Does anyone use Windows Authorization Manager (AzMan) anymore for "greenfield" projects? If so, are there any benefits to using the technology in an ASP.NET application as a membership/role provider?
Microsoft AzMan (Authorization Manager) is a role-based access and security framework for . NET applications. It offers a way for administrators to manage policies for authorization and runtimes that permit applications to execute access checks against those policies.
Authorization Manager provides an administration tool as a Microsoft Management Console (MMC) snap-in to manage roles, tasks, operations, and users. Administrators configure an Authorization Manager policy store in an XML file, Active Directory, or in an Active Directory Application Mode (ADAM) store.
The answer appears to be no. No one has answered this question, and a blog question posted in 2004 along with some more recent comments appear to convey mostly negative experiences folks have had. NetSqlAzMan would be worth investigating.
http://weblogs.asp.net/lorenh/archive/2004/02/24/79218.aspx
Some choice comments from the link:
1.
Udi Dahan - The Software Simplist said: Saw it at a local .Net user group some time ago. Seemed nice, except for the interop.
One other thing is the ability to perform "business tasks" that are really only script.
Should the interop go away, and be able to call .Net code for business tasks, this would truly be a killer.
2.
Chris Bilson said: We have it fully integrated into our ASP.NET application. The Interop part really sucks when you have defined alot of operations and are doing lots of authorization checks. It's a real performance killer.
I have my own wrapper class that invokes my "Business Tasks" when an access check is performed.
I feel kind of frustrated that there isn't more information about this tool, as I agree that it is nice way to get out of hard coding role checks into my application - something that would not be acceptable in my case due to varying customer defintions of what a "Manager" is and what they can do.
3.
Dominick Baier said: hi,
i love azman! i have written some stuff on it on www.leastprivilege.com - especially that ability to use non-windows accounts is very cool!
dominick
4.
Mathertel said: Yes, we use it in a .NET Web Application, built a wrapper and a bunch of additional tools to work with (a lot of tools are missing in the MMC snapin)
5.
Tom Bruns said: I have used AzMan extensively in a large .NET Web application. I think that the conceptual model is very good. However, there is alot of "lessons learned" concerning how to correctly architect the application to use it relative to performance, ongoing maintaince of the policy store, interaction with ADAM etc.
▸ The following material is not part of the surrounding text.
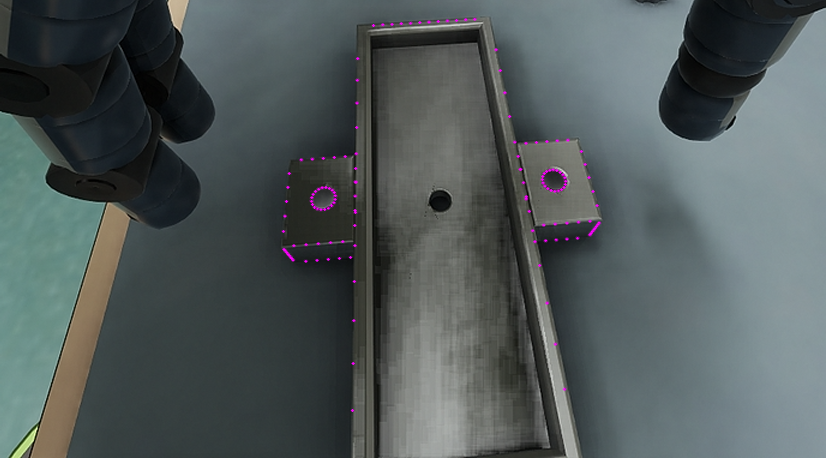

If I can be of any help please feel free to email me. Replace nospam with com in my email address. Used correctly it can perform very well.
6.
Horea Hopartean said: We tried to use it and keep its repository on a Win2003 AD, but at 10000 users it took 13 (thirteen) seconds to do an OpenApplication call.
That and the ugly API may be good reasons why it hasn't got any traction so far :)
7.
news75 said: Hi, I have the same problem.
I'm comparing Visual Guard, AzMan, NetSqlAzMan and the feature provided from the framework .net 3.0.
At the moment I'm prefering NetSqlAzMan. It's well integrated with .net framework, the comunity is active, is Open Source. Yes there are some limitation: Only Window or custum Authentication and Microsoft SQLManager, but...
I'm wondering: why this argument is so underestimates!?
8.
Riverway said: I am developing an Enterprise RBAC system using Azman with AD store. To overcome the slow performance, I wrote a wrapper class which access directly Azman in AD's OU structure using LDAP query. Another thing to mention is that Azman of Windows Server 2008 version has capability to create data store in SQL2008 database. My biggest complain is that Security Dialog for any resources (folders, disks, etc) does not recognize Azman defined groups or roles as available identity. This makes really difficult to integrate RBAC which encompass ERP and other enterprise roles AND Windows Resource Access Control at the same time unless you write an application which can write on AD directly.
9.
James said: We used azman on our project and it sucks. We've had a ton of problems with interoperability, and it didn't work for our developers using Win7 when the .xml file was made on a win2003 machine. We even went as far as reporting a bug to Microsoft. It does a ton of COM BS like randomly not working and saying E_INVALIDARG, whatever that means. This is one of the technologies I want to remove from our project when I get a chance.